P
Chidambaram is one of the most knowledgeable finance
ministers the country has seen and has been rightly
credited for many reform moves, especially in taxation.
But once in a while he has this habit of coming up with
some so called ''innovative ideas'' which are not well
thought out and which do more damage and make the processes
more complex. Erudite and eloquent as he is, he often
succeeds in selling such ideas without much difficulty.
Last
year it was the banking cash transactions tax (BCTT),
which he introduced as a major step to track unaccounted
money. In this year''s budget speech he has claimed that
the BCTT has become an extremely useful tool in tracking
money laundering. If the purpose was to track money
laundering, did he really have to impose a tax on cash
transactions? It should not be difficult to monitor
such transactions even on a daily basis as most major
banks have migrated to sophisticated banking software
platforms.
This
year he has come up with the differential excise duty
structure for cement. In the budget speech he stopped
short of directly accusing the cement industry of profiteering.

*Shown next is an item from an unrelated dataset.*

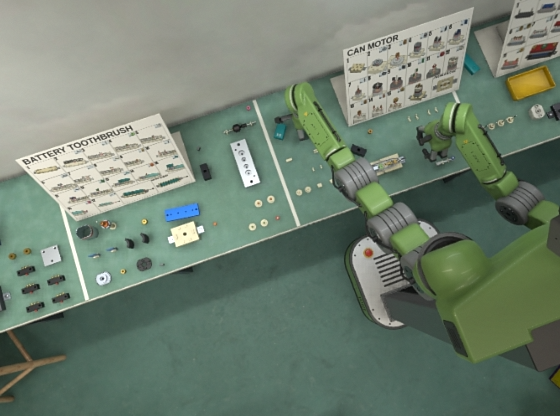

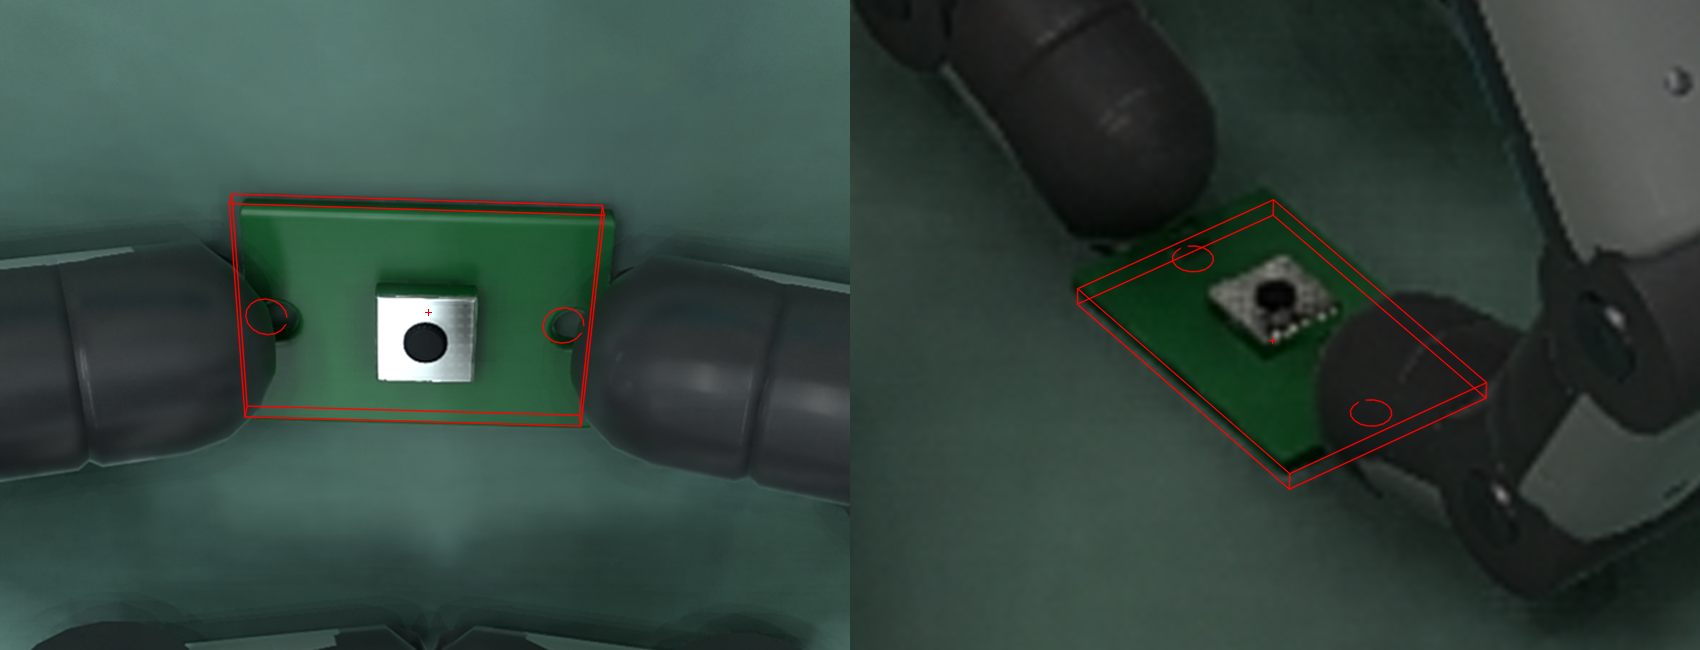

In one of his industry interactions today, he blamed
the cement industry for not cooperating with the government
in the effort to control inflation. He claims the differential
excise duty structure is designed to reward the good,
socially-committed cement manufacturers and penalise
those who are too greedy.
The
finance minister has fixed a benchmark retail price
of Rs190 per 50 kg bag of cement, which he says was
the retail price a year ago. Those manufacturers who
are willing to reduce the retail price to this benchmark
price would have to pay an excise duty of only Rs350
per tonne as compared to existing duty of Rs400 per
tonne. Those who are unwilling to drop prices would
have to pay a higher Rs600 per tonne.
For
any such differential duty structures to derive the
desired results, the potential gains for the duty payer
should be sufficient enough to encourage a downward
price revision. This simple logic has been completely
ignored by the finance minister and his team. In this
case, the net realisation for cement manufacturers would
be more under the higher duty rate. Retail cement prices
before the budget announcement ranged between Rs210
and Rs250 per bag. Even at the lowest price of Rs210
per bag, it is still more beneficial for manufacturers
to pay the higher excise duty.
|
Assumed
retail price per bag in Rs (A)
|
190.0
|
210.0
|
|
Excise
duty per tonne in Rs
|
350.0
|
600.0
|
|
Excise
duty per bag of 50 kg in Rs (B)
|
17.5
|
30.0
|
|
Net
realisation per bag in Rs (A-B)
|
172.5
|
180.0
|
The
above calculation is on the assumption that manufacturers
will not be able to pass on the higher duty to consumers.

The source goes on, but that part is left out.